Pior reposição salarial
Segundo o Dieese, na era do Real, o ano mais sofrido para os trabalhadores foi o de 2003, quando o PIB recuou 0,2% e apenas 19% das negociações salariais conseguiram reajustes acima da inflação na época.
Em 2015
No primeiro semestre de 2015, 69% das negociações conquistaram aumento real. Os reajustes acima da inflação se concentraram na faixa de até 1% de ganho real.
Sindicalista teme aumento da terceirização e perda de direitos
Integrante da executiva nacional da central sindical CSP-Conlutas, Paulo Barela teme que uma possível reforma seria voltada para a flexibilização das jornadas de trabalho e aumento da terceirização. O sindicalista aponta que a Central Única dos Trabalhadores (CUT) e outras centrais sindicais formularam e apoiaram o Programa de Proteção ao Emprego (PPE), que reduz a jornada de trabalho e, proporcionalmente, o salário, aprovado em 2015. Em sua visão, o programa abre espaço para a retirada de direitos trabalhistas, abrindo espaço para novos ataques.

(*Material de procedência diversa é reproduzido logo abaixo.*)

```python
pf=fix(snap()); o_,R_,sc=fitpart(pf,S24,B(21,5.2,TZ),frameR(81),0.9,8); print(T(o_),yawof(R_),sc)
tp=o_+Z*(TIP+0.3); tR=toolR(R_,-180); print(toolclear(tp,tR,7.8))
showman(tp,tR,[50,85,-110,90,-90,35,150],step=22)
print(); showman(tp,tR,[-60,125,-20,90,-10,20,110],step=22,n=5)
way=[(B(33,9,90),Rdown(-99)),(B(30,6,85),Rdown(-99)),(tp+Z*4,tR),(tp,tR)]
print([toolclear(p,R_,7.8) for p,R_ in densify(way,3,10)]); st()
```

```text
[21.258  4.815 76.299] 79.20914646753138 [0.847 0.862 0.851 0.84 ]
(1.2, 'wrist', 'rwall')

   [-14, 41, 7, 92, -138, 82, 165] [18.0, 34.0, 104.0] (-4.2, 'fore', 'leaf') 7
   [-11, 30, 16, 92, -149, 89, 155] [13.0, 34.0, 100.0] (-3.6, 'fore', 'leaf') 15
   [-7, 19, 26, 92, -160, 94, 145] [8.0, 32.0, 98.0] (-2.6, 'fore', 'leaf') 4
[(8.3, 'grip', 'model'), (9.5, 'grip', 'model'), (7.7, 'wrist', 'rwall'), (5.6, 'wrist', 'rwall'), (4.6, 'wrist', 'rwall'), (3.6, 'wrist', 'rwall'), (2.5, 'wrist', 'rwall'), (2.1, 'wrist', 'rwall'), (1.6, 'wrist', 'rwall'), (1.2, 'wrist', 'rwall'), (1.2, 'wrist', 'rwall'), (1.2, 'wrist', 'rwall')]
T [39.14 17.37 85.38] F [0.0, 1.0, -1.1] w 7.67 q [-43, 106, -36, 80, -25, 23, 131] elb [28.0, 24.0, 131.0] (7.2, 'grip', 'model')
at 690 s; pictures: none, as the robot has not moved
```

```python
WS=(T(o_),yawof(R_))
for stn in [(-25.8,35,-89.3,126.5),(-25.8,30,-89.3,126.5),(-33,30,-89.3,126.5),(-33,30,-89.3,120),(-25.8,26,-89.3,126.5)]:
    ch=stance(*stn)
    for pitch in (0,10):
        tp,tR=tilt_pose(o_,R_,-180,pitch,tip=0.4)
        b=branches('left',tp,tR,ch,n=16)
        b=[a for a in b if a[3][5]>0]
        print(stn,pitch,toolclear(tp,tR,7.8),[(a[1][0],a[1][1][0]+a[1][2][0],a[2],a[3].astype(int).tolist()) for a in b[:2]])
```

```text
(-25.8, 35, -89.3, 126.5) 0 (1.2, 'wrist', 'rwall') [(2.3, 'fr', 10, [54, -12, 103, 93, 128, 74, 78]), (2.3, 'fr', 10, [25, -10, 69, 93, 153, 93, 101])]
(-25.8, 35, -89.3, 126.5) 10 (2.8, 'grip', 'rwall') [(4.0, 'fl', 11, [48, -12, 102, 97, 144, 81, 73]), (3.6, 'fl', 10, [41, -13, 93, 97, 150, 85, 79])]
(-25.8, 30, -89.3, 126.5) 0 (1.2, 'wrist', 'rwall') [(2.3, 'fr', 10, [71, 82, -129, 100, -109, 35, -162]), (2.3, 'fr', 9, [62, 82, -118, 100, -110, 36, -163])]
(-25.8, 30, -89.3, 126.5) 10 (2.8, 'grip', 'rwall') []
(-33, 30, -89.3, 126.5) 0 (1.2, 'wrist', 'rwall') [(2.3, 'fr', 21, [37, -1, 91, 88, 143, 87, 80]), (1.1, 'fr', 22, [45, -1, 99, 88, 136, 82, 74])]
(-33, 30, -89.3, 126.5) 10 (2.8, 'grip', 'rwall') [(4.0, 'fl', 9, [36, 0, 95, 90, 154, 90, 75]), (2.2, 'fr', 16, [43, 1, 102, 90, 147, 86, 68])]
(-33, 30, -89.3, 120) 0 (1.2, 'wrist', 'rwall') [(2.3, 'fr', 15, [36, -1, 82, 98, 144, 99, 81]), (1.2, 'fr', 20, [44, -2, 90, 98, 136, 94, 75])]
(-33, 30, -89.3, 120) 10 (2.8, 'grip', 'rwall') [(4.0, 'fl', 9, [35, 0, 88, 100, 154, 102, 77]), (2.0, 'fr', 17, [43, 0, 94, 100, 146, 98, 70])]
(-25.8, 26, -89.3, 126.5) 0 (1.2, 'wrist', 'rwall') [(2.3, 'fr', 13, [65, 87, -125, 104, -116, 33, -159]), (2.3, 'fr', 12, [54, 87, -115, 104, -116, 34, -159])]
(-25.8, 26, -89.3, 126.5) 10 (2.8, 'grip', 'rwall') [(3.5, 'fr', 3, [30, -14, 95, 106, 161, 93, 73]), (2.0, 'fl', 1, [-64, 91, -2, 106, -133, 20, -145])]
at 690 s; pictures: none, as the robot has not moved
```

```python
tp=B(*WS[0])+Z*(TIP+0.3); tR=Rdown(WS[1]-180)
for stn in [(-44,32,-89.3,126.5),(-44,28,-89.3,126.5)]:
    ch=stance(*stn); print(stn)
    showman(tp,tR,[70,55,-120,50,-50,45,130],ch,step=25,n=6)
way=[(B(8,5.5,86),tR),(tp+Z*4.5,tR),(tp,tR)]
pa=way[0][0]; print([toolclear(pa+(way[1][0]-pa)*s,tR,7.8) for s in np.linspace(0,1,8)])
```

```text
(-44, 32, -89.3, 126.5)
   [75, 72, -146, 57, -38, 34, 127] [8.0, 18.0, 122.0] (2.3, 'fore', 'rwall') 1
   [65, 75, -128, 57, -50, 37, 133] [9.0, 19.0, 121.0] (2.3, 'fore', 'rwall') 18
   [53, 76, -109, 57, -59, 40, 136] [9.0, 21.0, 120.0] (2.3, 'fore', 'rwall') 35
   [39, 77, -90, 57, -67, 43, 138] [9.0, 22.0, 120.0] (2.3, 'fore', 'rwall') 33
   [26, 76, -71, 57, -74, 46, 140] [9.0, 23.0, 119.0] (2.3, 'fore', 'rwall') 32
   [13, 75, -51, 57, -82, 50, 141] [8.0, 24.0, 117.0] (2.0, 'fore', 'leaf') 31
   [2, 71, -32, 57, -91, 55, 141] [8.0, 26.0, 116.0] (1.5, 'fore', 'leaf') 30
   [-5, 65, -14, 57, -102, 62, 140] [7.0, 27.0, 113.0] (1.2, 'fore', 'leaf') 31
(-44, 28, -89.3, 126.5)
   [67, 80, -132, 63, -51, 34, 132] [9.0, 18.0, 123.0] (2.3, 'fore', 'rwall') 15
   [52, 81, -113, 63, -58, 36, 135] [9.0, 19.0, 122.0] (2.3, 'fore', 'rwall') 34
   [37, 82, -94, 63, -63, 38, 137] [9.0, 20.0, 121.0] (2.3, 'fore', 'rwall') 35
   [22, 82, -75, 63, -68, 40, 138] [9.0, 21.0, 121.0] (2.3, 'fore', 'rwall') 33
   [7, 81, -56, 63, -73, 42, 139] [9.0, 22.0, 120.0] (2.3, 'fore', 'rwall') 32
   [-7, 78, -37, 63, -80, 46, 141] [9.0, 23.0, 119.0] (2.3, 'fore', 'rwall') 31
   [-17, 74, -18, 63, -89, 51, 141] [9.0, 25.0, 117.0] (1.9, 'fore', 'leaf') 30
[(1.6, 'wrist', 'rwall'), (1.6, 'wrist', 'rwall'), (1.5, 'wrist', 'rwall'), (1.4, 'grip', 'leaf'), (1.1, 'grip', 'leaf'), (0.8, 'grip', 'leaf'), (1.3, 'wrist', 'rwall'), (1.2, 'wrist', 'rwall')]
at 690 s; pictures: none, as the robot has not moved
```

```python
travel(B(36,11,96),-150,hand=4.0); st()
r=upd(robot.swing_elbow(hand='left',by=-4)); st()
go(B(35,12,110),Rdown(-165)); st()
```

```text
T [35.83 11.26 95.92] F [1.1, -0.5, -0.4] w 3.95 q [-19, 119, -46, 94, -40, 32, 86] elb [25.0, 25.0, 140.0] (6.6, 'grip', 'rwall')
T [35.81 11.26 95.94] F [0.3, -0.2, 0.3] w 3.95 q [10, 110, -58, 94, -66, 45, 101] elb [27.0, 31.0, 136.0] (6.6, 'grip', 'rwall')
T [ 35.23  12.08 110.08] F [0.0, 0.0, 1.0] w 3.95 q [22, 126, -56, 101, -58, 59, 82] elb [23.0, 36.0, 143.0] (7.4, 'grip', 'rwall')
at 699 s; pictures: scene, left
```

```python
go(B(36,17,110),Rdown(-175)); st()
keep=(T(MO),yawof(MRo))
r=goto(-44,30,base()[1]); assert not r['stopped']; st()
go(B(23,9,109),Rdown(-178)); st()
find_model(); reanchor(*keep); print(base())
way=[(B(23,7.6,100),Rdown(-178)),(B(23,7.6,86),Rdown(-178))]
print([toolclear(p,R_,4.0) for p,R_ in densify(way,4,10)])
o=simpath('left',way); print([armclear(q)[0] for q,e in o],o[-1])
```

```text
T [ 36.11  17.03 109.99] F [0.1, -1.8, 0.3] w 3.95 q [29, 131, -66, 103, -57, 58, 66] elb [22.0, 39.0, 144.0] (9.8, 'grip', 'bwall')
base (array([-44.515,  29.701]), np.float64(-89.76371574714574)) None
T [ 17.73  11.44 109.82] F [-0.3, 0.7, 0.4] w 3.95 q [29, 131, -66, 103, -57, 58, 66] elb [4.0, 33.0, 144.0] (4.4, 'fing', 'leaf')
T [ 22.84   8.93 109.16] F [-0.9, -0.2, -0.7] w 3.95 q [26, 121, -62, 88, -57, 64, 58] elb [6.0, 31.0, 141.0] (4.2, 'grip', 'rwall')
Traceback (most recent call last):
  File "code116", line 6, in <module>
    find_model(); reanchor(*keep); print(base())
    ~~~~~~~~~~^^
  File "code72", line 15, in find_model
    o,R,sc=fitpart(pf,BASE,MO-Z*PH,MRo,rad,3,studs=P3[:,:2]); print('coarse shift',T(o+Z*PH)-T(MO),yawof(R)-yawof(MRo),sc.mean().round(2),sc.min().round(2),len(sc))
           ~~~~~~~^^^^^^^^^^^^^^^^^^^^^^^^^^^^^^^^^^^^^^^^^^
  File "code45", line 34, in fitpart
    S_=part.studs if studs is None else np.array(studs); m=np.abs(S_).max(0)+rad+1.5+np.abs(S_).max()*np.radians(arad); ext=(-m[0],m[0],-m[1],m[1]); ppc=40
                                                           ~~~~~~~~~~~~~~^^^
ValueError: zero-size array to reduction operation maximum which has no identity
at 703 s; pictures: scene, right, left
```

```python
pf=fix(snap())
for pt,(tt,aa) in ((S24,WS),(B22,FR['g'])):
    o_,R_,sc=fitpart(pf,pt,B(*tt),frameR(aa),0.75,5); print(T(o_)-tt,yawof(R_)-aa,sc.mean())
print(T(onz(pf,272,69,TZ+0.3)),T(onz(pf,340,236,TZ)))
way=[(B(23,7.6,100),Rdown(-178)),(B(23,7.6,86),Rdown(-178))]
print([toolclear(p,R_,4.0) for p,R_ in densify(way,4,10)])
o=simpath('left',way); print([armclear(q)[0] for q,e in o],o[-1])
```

A presidente da CUT Minas, Beatriz Cerqueira, discorda. Ela descreve que a medida foi adotada para proteger os setores mais atingidos pela crise, como a indústria automotora, mas que não significa nenhuma perda de direitos.
Justiça costuma não considerar acordos, lamenta a Fiemg
O presidente do conselho de relações do trabalho da Fiemg, Osmani Teixeira de Abreu, defende a realização de uma reforma trabalhista no país. “Isso é algo que as empresas pedem há muito tempo”, afirma. Para ele, o principal ponto a ser negociado é a forma com que são feitos os acordos entre sindicatos e empresas. O representante das empresas questiona o fato de acordos feitos junto aos sindicatos serem anulados pela Justiça do Trabalho.
“A presunção geral da empresa é que se está na convenção é que sou obrigada a cumprir e tenho o direito de cumprir. E aí vem alguém entrando na Justiça e as empresas acabam sendo condenadas”, descreve.
Seu argumento é que as partes é que sabem o que melhor lhes convém e que não cabe à Justiça fazer essa definição.
A proposta se configura na reivindicação da prevalência do acordado sobre o legislado. Teixeira alega que desta forma os sindicatos ganhariam mais poder.
Entretanto, a leitura das lideranças sindicais é diferente. Tanto Paulo Barela, da CSP-Conlutas, quanto Beatriz Cerqueira, da CUT Minas, concordam e afirmam que a situação é prejudicial aos trabalhadores do país. A proposta da prevalência do acordado sobre o legislado já foi proposta durante o governo de Fernando Henrique Cardoso (PSDB), mas foi derrotado. Recentemente, o deputado federal Daniel Vilela (PMDB-GO) tentou anexar essa questão na Medida Provisória nº 680, que institui o Programa de Proteção ao Emprego (PPE).